Even the most recent advances in Systems Biology and Integrative Physiology (Joyner, 2011) continue to focus on the “vertical integration” from sub-cellular and cellular level to tissues and single organs, and on the the signaling and feedback mechanisms across space and time scales that facilitate this “vertical integration” (Fig A). Surprisingly, there is a clear absence of knowledge and research effort in the direction of “horizontal integration” of organ interactions (Fig B). This horizontal integration is essential to produce health, and understanding the underlying mechanisms is crucial to fill in the gap between Systems Biology/Integrative Physiology and Epidemiology. A major focus of our research is this new direction of horizontal integration, Network Physiology (NatureCommunications-2012).
Identifying and quantifying organ interactions is a major challenge due to several levels of complexity inherent to the dynamics of organ systems.
Level 1: Individual systems: each organ is a multi-component system with its own regulatory mechanisms, leading to complex emerging behavior characterized by noisy, intermittent, scale-invariant and nonlinear output signals; organ systems have different types of output dynamics oscillatory, stochastic, or even mixed; systems operate on different time scales from msec to hours.
Level 2: Pair-wise coupling: coupling links between systems are non-linear and vary in time; moreover, as we have recently discovered, certain pairs of organ systems communicate through several forms of coupling that switch on/off and can simultaneously coexist.

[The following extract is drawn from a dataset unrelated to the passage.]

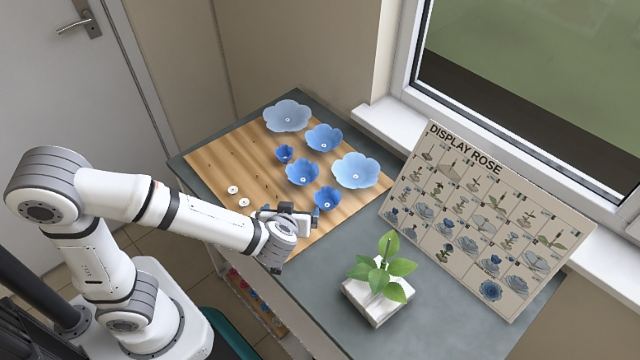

Level 3: Networked interactions: global network dynamics of the entire organism are not simply the sum of the behaviors of individual systems; minor changes in the relative strength of local interactions can strongly influence emergent behaviors at the organism level, even when the topology of network interactions among these systems remains unchanged.

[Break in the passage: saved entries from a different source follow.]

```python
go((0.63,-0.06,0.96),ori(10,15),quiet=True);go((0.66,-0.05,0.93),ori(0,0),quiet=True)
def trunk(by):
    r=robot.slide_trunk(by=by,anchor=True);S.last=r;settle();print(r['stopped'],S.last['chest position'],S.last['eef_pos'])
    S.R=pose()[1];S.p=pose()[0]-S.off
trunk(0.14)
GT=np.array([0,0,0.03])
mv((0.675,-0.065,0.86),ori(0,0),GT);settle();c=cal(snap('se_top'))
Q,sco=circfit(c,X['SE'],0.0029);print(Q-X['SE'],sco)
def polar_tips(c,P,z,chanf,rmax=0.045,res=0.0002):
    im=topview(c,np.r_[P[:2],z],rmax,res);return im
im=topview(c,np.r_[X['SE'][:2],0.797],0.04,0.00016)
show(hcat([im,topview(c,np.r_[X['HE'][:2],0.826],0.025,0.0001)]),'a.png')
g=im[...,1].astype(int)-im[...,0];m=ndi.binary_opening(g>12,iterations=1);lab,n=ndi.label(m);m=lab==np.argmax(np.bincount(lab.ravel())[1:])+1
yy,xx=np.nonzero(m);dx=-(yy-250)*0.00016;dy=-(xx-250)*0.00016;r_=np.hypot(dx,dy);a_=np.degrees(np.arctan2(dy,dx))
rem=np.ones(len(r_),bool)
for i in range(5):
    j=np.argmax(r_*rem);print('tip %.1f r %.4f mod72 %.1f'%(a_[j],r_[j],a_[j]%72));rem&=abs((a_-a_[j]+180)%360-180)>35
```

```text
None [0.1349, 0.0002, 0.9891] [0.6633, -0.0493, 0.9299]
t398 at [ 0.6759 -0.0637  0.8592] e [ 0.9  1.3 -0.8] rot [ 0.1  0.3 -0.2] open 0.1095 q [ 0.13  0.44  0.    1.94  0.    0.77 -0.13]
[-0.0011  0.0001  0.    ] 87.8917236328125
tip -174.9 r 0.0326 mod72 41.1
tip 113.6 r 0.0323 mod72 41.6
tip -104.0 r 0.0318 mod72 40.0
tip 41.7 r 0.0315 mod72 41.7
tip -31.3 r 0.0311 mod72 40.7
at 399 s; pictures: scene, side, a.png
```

We have introduced innovative approaches to analyze physiologic data by adapting concepts from modern statistical physics, nonlinear dynamics and applied mathematics. We particularly tailored these approaches to extract hidden information embedded in complex non-stationary, noisy and nonlinear signals. We have successfully applied these methods to individual physiological systems, including cardiac, respiratory, locomotion, brain, considering sleep-stage transitions and circadian rhythms. These data-driven approaches enabled us to discover basic laws of physiologic regulation we published in a series of papers, including Nature-1996, PRL-1998, Nature-1999, PRL-2001, Nature-2002, PNAS-2004, PNAS-2007, PNAS-2009, PNAS-2012. Our team has also pioneered methods to investigate pair-wise coupling between physiological systems including: (i) cross-correlation of instantaneous phase increments method — we uncovered new aspects of cerebral autoregulation and its breakdown with stroke (PRL-2004, PRE-2006); (ii) cross-correlation method based on local and global detrending —to probe coupling between nonstationary stochastic signals with trends (EPJB-2009); (iii) an automated phase synchronization technique—instrumental to uncover a range of patterns of synchronous behavior between the cardiac and respiratory systems, with dramatic phase transitions across sleep stages (PNAS-2012). This experience uniquely positions us to develop new data science methodologies adequate to probe the dynamics and coupling between multiple physiological systems.